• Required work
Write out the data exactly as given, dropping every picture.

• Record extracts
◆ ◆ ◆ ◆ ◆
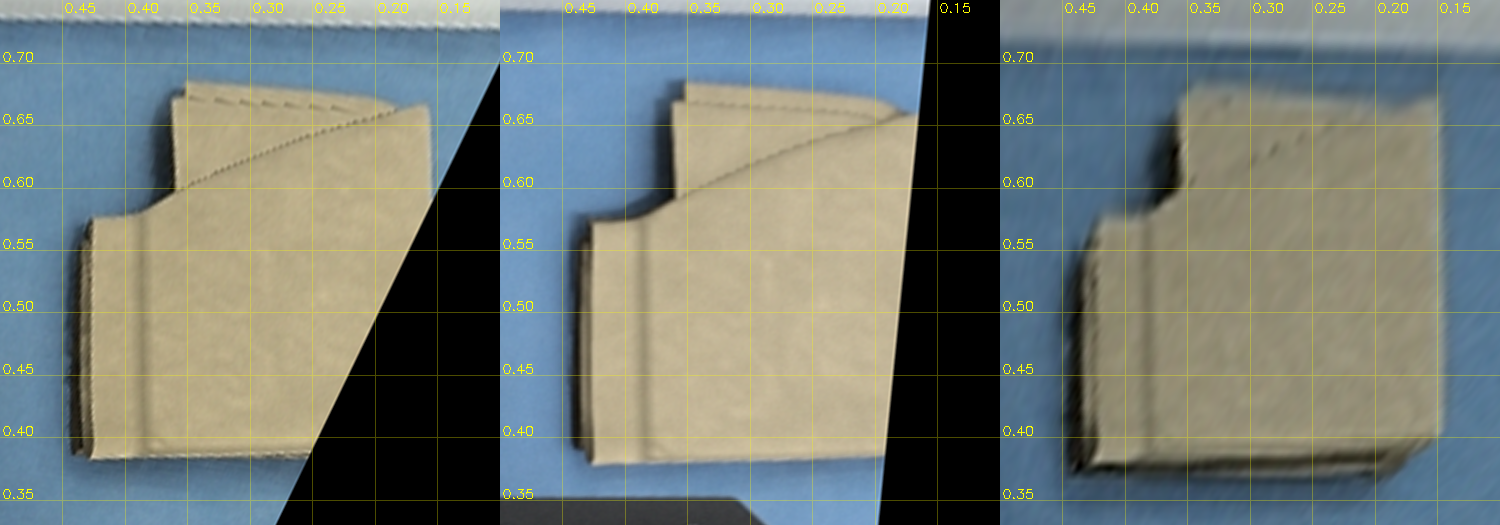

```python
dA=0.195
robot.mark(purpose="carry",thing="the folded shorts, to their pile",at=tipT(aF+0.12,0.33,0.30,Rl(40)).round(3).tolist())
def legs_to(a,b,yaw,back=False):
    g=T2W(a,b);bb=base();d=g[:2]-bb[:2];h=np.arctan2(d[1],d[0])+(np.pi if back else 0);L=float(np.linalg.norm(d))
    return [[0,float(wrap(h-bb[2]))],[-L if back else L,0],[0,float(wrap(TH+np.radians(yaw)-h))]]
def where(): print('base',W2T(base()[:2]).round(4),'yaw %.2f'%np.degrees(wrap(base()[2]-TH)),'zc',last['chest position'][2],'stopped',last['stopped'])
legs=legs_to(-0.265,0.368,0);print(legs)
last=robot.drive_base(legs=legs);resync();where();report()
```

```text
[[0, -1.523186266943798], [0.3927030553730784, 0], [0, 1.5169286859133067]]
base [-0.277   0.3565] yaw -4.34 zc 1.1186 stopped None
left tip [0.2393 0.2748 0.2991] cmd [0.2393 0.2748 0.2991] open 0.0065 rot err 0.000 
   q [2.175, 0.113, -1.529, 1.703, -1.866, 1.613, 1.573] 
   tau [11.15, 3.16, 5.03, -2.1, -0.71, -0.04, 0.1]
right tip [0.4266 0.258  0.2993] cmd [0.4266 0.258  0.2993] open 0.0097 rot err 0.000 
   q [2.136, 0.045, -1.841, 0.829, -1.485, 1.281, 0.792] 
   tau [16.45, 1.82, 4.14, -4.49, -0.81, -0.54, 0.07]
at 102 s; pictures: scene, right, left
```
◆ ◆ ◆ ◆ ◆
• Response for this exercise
```python
dA=0.195
robot.mark(purpose="carry",thing="the folded shorts, to their pile",at=tipT(aF+0.12,0.33,0.30,Rl(40)).round(3).tolist())
def legs_to(a,b,yaw,back=False):
    g=T2W(a,b);bb=base();d=g[:2]-bb[:2];h=np.arctan2(d[1],d[0])+(np.pi if back else 0);L=float(np.linalg.norm(d))
    return [[0,float(wrap(h-bb[2]))],[-L if back else L,0],[0,float(wrap(TH+np.radians(yaw)-h))]]
def where(): print('base',W2T(base()[:2]).round(4),'yaw %.2f'%np.degrees(wrap(base()[2]-TH)),'zc',last['chest position'][2],'stopped',last['stopped'])
legs=legs_to(-0.265,0.368,0);print(legs)
last=robot.drive_base(legs=legs);resync();where();report()
```

```text
[[0, -1.523186266943798], [0.3927030553730784, 0], [0, 1.5169286859133067]]
base [-0.277   0.3565] yaw -4.34 zc 1.1186 stopped None
left tip [0.2393 0.2748 0.2991] cmd [0.2393 0.2748 0.2991] open 0.0065 rot err 0.000 
   q [2.175, 0.113, -1.529, 1.703, -1.866, 1.613, 1.573] 
   tau [11.15, 3.16, 5.03, -2.1, -0.71, -0.04, 0.1]
right tip [0.4266 0.258  0.2993] cmd [0.4266 0.258  0.2993] open 0.0097 rot err 0.000 
   q [2.136, 0.045, -1.841, 0.829, -1.485, 1.281, 0.792] 
   tau [16.45, 1.82, 4.14, -4.49, -0.81, -0.54, 0.07]
at 102 s; pictures: scene, right, left
```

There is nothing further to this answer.